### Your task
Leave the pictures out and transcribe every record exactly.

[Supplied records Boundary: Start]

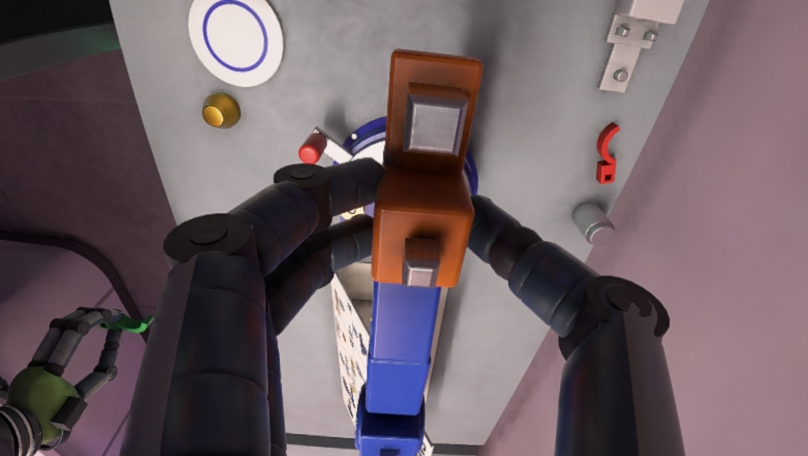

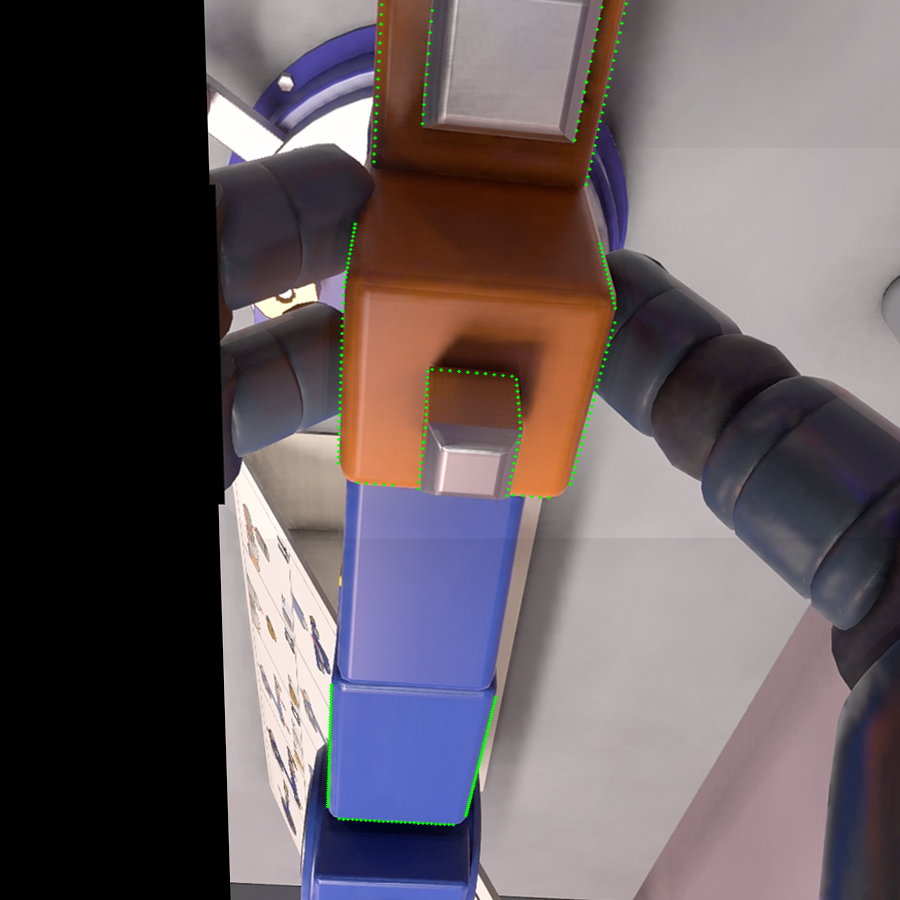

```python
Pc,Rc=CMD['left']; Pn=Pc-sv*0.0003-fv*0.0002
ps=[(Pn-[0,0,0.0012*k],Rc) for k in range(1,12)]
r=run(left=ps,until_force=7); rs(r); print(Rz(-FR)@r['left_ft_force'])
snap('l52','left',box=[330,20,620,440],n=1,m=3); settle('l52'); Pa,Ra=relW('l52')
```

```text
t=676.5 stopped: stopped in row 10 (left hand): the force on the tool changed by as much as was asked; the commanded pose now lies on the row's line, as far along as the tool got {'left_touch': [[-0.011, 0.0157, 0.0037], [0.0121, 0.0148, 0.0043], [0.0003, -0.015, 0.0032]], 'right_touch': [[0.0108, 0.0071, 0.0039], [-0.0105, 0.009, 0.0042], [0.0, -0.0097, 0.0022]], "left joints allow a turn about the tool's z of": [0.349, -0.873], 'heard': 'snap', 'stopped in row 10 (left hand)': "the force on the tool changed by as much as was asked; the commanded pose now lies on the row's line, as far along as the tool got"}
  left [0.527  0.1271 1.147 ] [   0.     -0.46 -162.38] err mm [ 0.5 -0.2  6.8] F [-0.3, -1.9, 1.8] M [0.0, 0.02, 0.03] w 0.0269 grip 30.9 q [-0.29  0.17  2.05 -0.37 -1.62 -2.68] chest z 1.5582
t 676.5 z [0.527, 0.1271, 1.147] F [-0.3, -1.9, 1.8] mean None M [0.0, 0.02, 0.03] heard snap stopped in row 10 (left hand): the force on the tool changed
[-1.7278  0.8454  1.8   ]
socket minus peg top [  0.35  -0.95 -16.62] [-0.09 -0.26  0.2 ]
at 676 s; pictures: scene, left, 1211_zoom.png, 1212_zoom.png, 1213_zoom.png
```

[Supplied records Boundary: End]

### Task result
```python
Pc,Rc=CMD['left']; Pn=Pc-sv*0.0003-fv*0.0002
ps=[(Pn-[0,0,0.0012*k],Rc) for k in range(1,12)]
r=run(left=ps,until_force=7); rs(r); print(Rz(-FR)@r['left_ft_force'])
snap('l52','left',box=[330,20,620,440],n=1,m=3); settle('l52'); Pa,Ra=relW('l52')
```

```text
t=676.5 stopped: stopped in row 10 (left hand): the force on the tool changed by as much as was asked; the commanded pose now lies on the row's line, as far along as the tool got {'left_touch': [[-0.011, 0.0157, 0.0037], [0.0121, 0.0148, 0.0043], [0.0003, -0.015, 0.0032]], 'right_touch': [[0.0108, 0.0071, 0.0039], [-0.0105, 0.009, 0.0042], [0.0, -0.0097, 0.0022]], "left joints allow a turn about the tool's z of": [0.349, -0.873], 'heard': 'snap', 'stopped in row 10 (left hand)': "the force on the tool changed by as much as was asked; the commanded pose now lies on the row's line, as far along as the tool got"}
  left [0.527  0.1271 1.147 ] [   0.     -0.46 -162.38] err mm [ 0.5 -0.2  6.8] F [-0.3, -1.9, 1.8] M [0.0, 0.02, 0.03] w 0.0269 grip 30.9 q [-0.29  0.17  2.05 -0.37 -1.62 -2.68] chest z 1.5582
t 676.5 z [0.527, 0.1271, 1.147] F [-0.3, -1.9, 1.8] mean None M [0.0, 0.02, 0.03] heard snap stopped in row 10 (left hand): the force on the tool changed
[-1.7278  0.8454  1.8   ]
socket minus peg top [  0.35  -0.95 -16.62] [-0.09 -0.26  0.2 ]
at 676 s; pictures: scene, left, 1211_zoom.png, 1212_zoom.png, 1213_zoom.png
```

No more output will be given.